Combined chemoradiation is however widely available. There is some evidence that concurrent chemoradiotherapy, especially with platinum based chemotherapy, may have a role in improving locoregional control [3, 1416]. In one study 13 of 16 patients with unresectable disease were still alive with a median follow-up of 25 months [3]. Of particular interest is a recent case report of an extensive unresectable tracheal AdCC that has been successfully treated with chemoradiotherapy [17].

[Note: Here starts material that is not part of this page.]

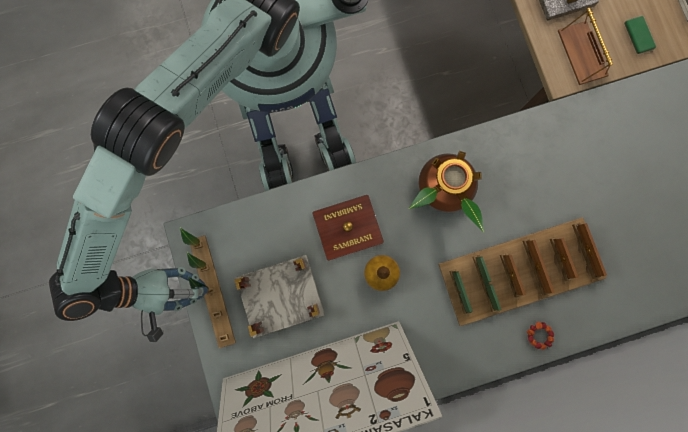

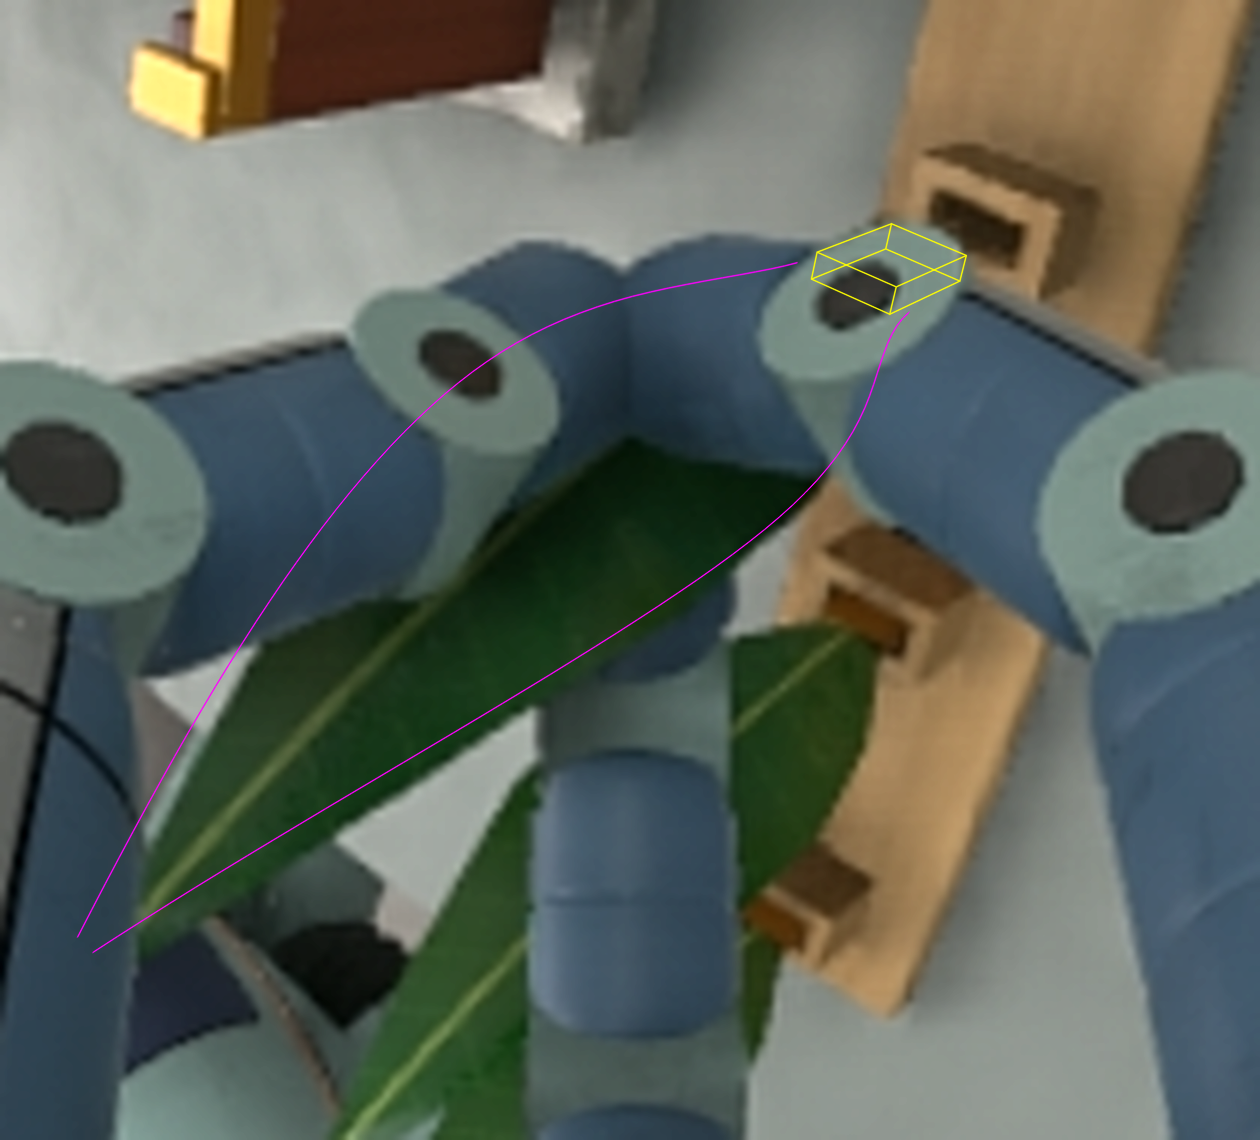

Allen et al. [17] reported the use of radiation and concurrent carboplatin and paclitaxel for a case of unresectable tracheal adenoid cystic carcinoma. The authors report on success with this treatment regime as surveillance biopsies in this case showed no disease recurrence. Videtic et al. [18] report on a similar case report, using radiation and cisplatin for an unresectable tracheal tumour. The patient was disease free at 2 years in this report. Although there is lack of higher-level evidence, concurrent chemoradiation may be considered as an alternative therapy for advanced tracheal adenoid cystic carcinoma.

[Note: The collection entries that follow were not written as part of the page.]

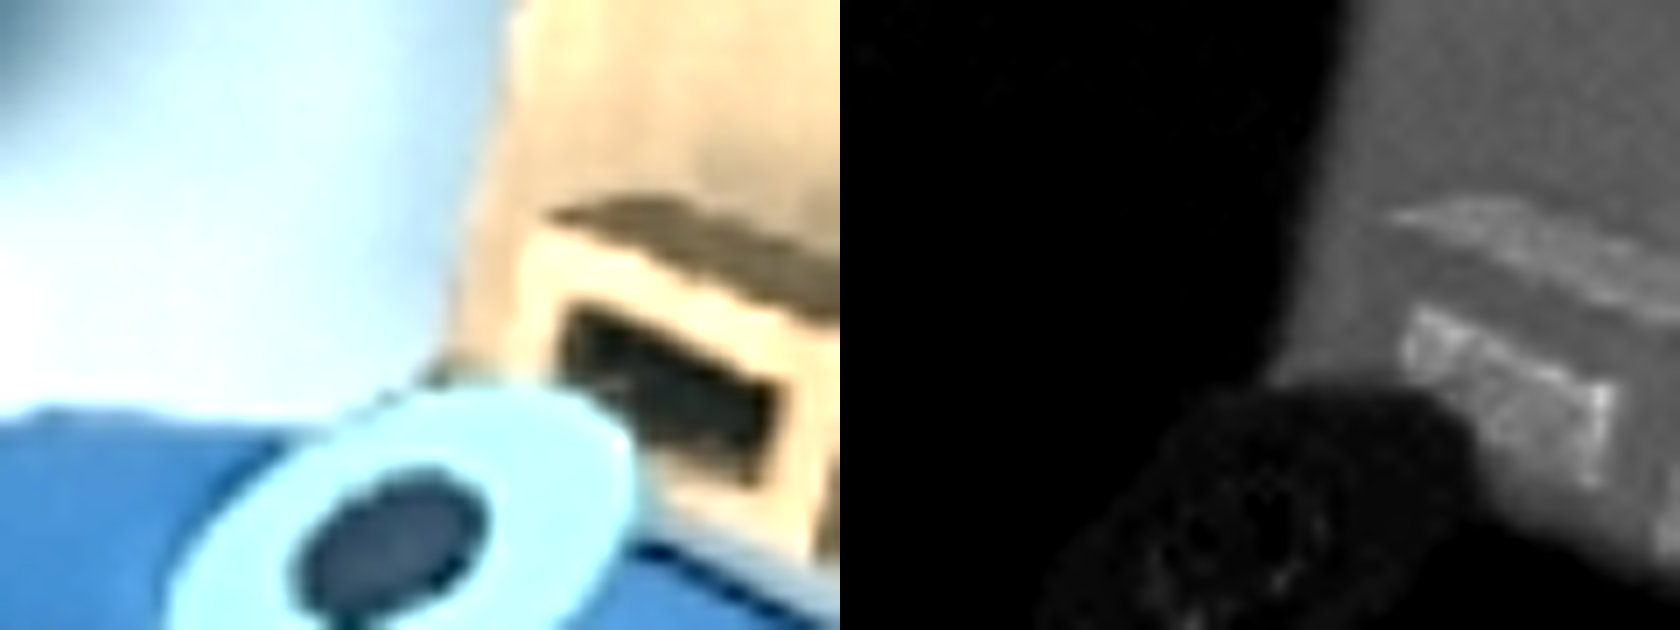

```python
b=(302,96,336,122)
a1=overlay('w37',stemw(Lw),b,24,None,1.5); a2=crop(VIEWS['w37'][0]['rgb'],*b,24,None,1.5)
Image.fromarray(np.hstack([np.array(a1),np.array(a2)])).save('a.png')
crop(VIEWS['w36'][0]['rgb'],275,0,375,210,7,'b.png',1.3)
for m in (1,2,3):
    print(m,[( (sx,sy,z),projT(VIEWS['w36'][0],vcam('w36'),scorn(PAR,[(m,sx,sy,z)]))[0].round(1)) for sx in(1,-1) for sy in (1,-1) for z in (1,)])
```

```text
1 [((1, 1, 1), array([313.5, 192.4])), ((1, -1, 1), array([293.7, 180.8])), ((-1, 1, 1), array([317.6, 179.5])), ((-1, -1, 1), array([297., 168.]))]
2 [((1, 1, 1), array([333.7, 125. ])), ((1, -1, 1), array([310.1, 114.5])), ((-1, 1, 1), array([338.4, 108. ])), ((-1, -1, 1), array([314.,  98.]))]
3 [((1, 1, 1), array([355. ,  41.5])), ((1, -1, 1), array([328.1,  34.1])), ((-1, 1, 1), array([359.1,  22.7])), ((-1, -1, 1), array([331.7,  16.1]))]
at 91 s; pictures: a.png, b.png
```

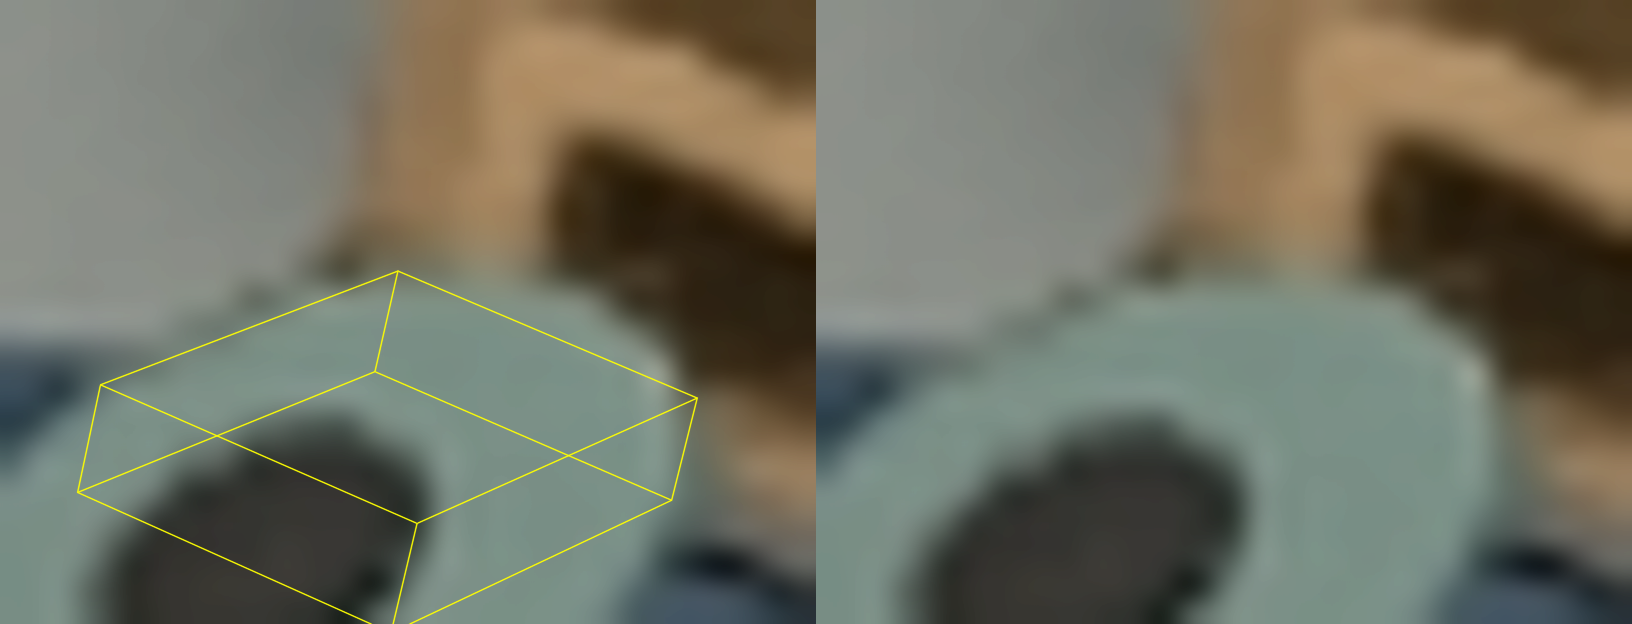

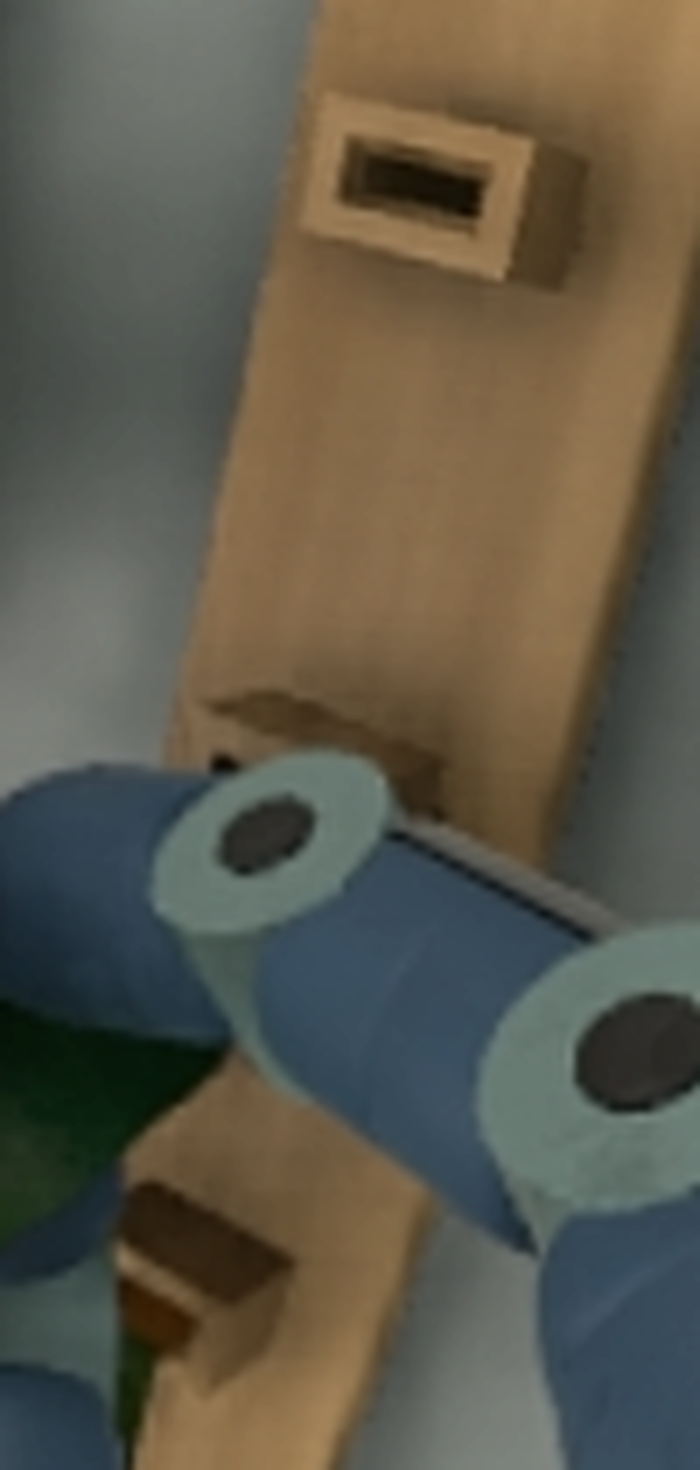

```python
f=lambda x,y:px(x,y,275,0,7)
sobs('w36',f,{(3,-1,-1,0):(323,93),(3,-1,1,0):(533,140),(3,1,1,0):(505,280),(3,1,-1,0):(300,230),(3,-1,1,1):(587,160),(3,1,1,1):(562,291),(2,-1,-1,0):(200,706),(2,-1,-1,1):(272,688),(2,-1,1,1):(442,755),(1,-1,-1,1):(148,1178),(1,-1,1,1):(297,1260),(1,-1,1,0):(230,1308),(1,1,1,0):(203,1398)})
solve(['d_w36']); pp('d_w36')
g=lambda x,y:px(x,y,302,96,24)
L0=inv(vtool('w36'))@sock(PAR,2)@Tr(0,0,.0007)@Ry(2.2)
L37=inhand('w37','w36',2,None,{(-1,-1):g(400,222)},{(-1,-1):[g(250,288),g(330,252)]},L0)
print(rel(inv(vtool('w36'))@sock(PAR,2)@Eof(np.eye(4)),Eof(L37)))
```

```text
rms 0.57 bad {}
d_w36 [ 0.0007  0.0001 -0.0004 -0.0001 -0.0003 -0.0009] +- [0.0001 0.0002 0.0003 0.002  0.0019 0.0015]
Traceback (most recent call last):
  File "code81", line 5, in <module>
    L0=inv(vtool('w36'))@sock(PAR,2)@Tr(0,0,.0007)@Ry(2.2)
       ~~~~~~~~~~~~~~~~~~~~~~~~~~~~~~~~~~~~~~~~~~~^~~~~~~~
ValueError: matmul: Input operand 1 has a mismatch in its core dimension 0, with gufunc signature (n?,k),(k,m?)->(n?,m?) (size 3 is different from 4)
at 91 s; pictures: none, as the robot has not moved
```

The defining factor in our case is the deliberate decision of laryngeal preservation in managing advanced tracheal adenoid cystic carcinoma. The intraoperative finding of submucosal disease extension, histological reporting of positive margins, and perineural and lymphovascular invasion may argue an aggressive resection. However, performing a total laryngectomy with further 5 cm tracheal resection would leave our patient aphonic with mediastinal tracheostomy, limited respiratory function, and poor quality of life without any oncological gain. The published literature well describes distant metastasis in the setting of advanced AdCC being independent of local and regional control [1, 2]. It is also reported that up to 59% of patients have positive airway margins after tracheal resection, but adjuvant RT reduces local recurrence, prompting the recommendation that local disease should not be treated with a laryngectomy [8, 19, 20]. While negative margins were found to be associated with a trend towards longer survival (but no significant difference), resection and reconstruction with tumor positive margins provide a survival advantage compared to clinically defined unresectable tumors [20]. Both Haddad et al. [21] and Misiukiewicz et al. [22] report a case series highlighting the use of concurrent chemoradiation with no surgical intervention. This enabled the authors to achieve organ preservation with excellent long-term outcomes. These reported cases differ from our case, with regard to the lack tracheal involvement; however the authors do highlight the benefits of laryngeal preservation in the management of advanced airway adenoid cystic carcinoma.

4. Conclusions

AdCC of the trachea is a rare malignancy that is difficult to diagnose due to the nonspecific nature of the presenting symptoms [2]. The tumor is often at an advanced stage at the time of diagnosis. Surgical resection and adjuvant radiotherapy with consideration of chemotherapy are the current treatment recommendations. Chemotherapy significantly increases morbidity with marginal gains in local control. Every case must be considered based on its own merits, given the rare presentation and sobering reality of biologically positive margins. This disease remains a significant challenge as distant failure is independent of local control and there are few proven strategies of worth for disseminated disease [1, 2].

Conflict of Interests

The authors declare that they have no conflict of interests.